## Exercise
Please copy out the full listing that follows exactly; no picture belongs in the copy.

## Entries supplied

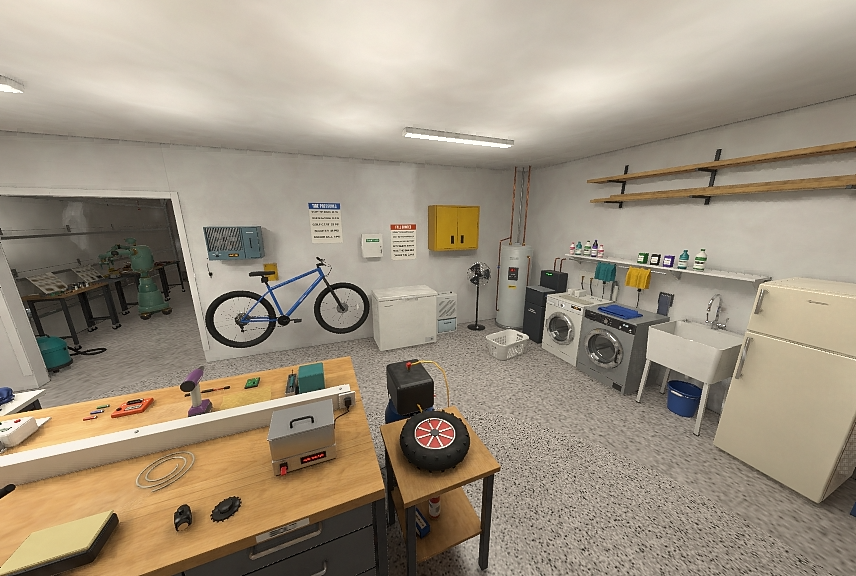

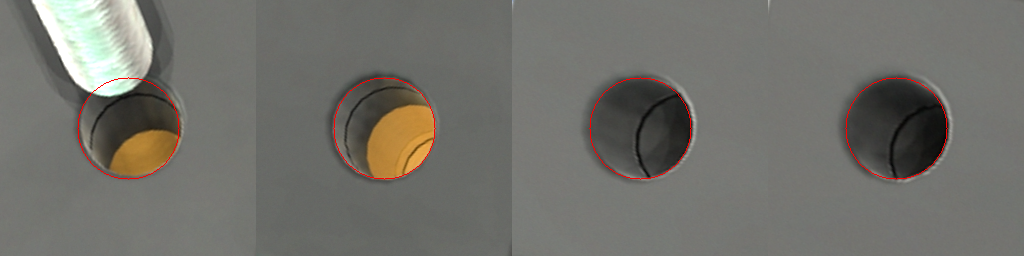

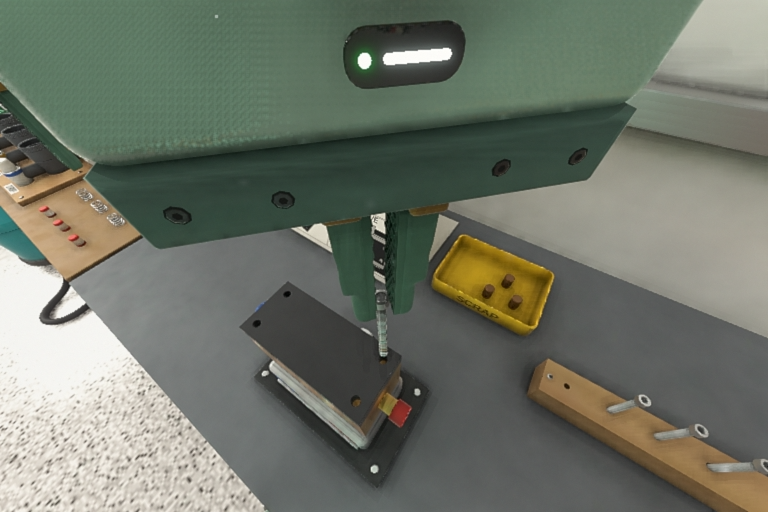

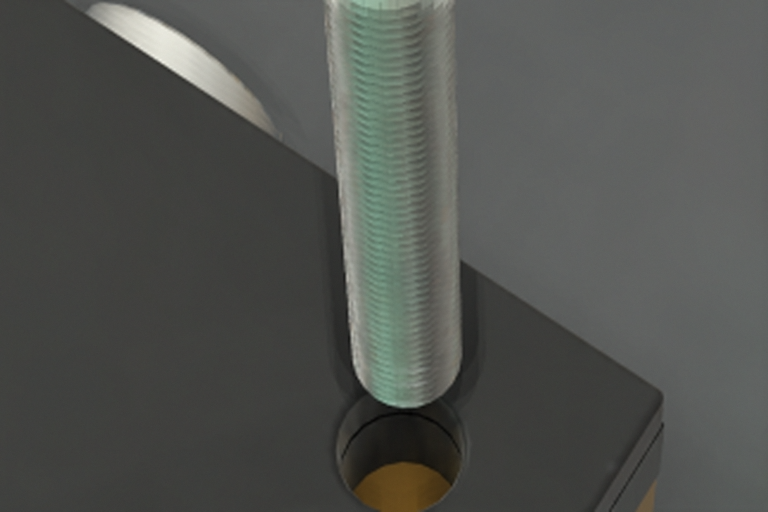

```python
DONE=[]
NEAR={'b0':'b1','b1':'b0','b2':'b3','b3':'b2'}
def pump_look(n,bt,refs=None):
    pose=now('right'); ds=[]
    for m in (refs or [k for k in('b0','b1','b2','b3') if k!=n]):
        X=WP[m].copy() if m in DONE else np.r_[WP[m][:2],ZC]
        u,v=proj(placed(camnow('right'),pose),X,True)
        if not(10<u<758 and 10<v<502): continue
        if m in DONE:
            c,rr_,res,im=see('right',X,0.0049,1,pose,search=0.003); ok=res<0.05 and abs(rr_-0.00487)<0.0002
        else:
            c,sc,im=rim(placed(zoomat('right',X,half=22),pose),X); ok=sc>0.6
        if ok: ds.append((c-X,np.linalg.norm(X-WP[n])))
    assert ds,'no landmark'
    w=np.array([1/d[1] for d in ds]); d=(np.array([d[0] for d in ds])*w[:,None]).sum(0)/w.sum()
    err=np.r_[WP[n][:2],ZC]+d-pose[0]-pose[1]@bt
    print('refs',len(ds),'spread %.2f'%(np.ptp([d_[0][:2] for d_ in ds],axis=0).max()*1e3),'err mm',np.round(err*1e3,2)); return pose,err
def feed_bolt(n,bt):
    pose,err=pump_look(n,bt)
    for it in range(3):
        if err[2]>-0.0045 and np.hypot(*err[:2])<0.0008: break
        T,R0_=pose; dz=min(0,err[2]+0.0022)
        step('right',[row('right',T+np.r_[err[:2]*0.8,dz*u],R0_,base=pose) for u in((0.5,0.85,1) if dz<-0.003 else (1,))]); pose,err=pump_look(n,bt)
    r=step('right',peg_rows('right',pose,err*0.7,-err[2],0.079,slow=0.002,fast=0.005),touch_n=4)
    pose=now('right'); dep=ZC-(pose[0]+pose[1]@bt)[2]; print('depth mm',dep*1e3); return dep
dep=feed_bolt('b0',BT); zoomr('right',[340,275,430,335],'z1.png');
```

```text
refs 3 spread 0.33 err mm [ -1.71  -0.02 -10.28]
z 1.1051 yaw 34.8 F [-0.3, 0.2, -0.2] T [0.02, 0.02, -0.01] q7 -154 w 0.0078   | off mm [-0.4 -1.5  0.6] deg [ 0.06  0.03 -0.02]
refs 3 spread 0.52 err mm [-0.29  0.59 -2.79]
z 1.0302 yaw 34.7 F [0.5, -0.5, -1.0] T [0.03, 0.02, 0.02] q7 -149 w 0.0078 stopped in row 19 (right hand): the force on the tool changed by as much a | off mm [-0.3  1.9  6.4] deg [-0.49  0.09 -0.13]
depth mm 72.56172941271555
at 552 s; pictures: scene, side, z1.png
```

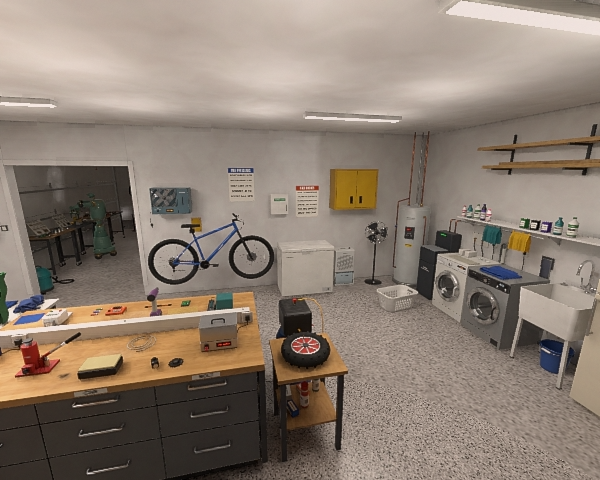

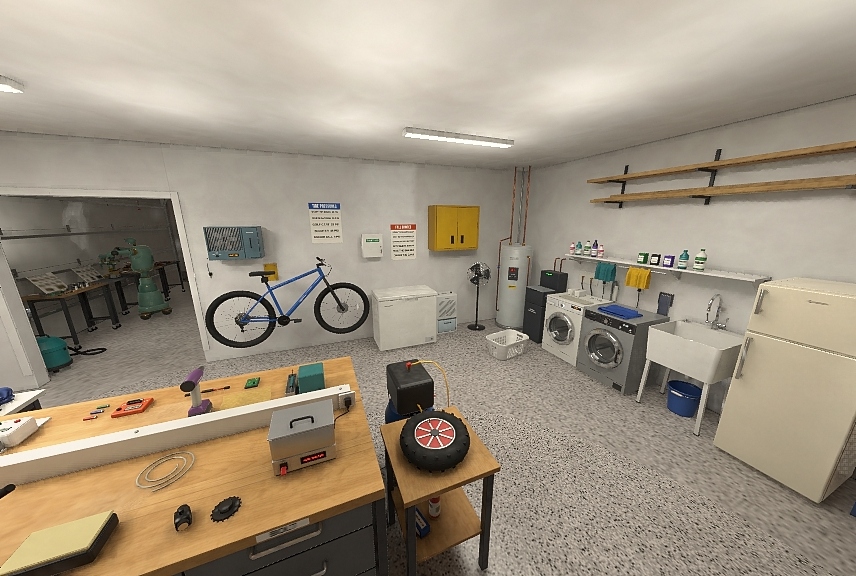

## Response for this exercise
```python
DONE=[]
NEAR={'b0':'b1','b1':'b0','b2':'b3','b3':'b2'}
def pump_look(n,bt,refs=None):
    pose=now('right'); ds=[]
    for m in (refs or [k for k in('b0','b1','b2','b3') if k!=n]):
        X=WP[m].copy() if m in DONE else np.r_[WP[m][:2],ZC]
        u,v=proj(placed(camnow('right'),pose),X,True)
        if not(10<u<758 and 10<v<502): continue
        if m in DONE:
            c,rr_,res,im=see('right',X,0.0049,1,pose,search=0.003); ok=res<0.05 and abs(rr_-0.00487)<0.0002
        else:
            c,sc,im=rim(placed(zoomat('right',X,half=22),pose),X); ok=sc>0.6
        if ok: ds.append((c-X,np.linalg.norm(X-WP[n])))
    assert ds,'no landmark'
    w=np.array([1/d[1] for d in ds]); d=(np.array([d[0] for d in ds])*w[:,None]).sum(0)/w.sum()
    err=np.r_[WP[n][:2],ZC]+d-pose[0]-pose[1]@bt
    print('refs',len(ds),'spread %.2f'%(np.ptp([d_[0][:2] for d_ in ds],axis=0).max()*1e3),'err mm',np.round(err*1e3,2)); return pose,err
def feed_bolt(n,bt):
    pose,err=pump_look(n,bt)
    for it in range(3):
        if err[2]>-0.0045 and np.hypot(*err[:2])<0.0008: break
        T,R0_=pose; dz=min(0,err[2]+0.0022)
        step('right',[row('right',T+np.r_[err[:2]*0.8,dz*u],R0_,base=pose) for u in((0.5,0.85,1) if dz<-0.003 else (1,))]); pose,err=pump_look(n,bt)
    r=step('right',peg_rows('right',pose,err*0.7,-err[2],0.079,slow=0.002,fast=0.005),touch_n=4)
    pose=now('right'); dep=ZC-(pose[0]+pose[1]@bt)[2]; print('depth mm',dep*1e3); return dep
dep=feed_bolt('b0',BT); zoomr('right',[340,275,430,335],'z1.png');
```

```text
refs 3 spread 0.33 err mm [ -1.71  -0.02 -10.28]
z 1.1051 yaw 34.8 F [-0.3, 0.2, -0.2] T [0.02, 0.02, -0.01] q7 -154 w 0.0078   | off mm [-0.4 -1.5  0.6] deg [ 0.06  0.03 -0.02]
refs 3 spread 0.52 err mm [-0.29  0.59 -2.79]
z 1.0302 yaw 34.7 F [0.5, -0.5, -1.0] T [0.03, 0.02, 0.02] q7 -149 w 0.0078 stopped in row 19 (right hand): the force on the tool changed by as much a | off mm [-0.3  1.9  6.4] deg [-0.49  0.09 -0.13]
depth mm 72.56172941271555
at 552 s; pictures: scene, side, z1.png
```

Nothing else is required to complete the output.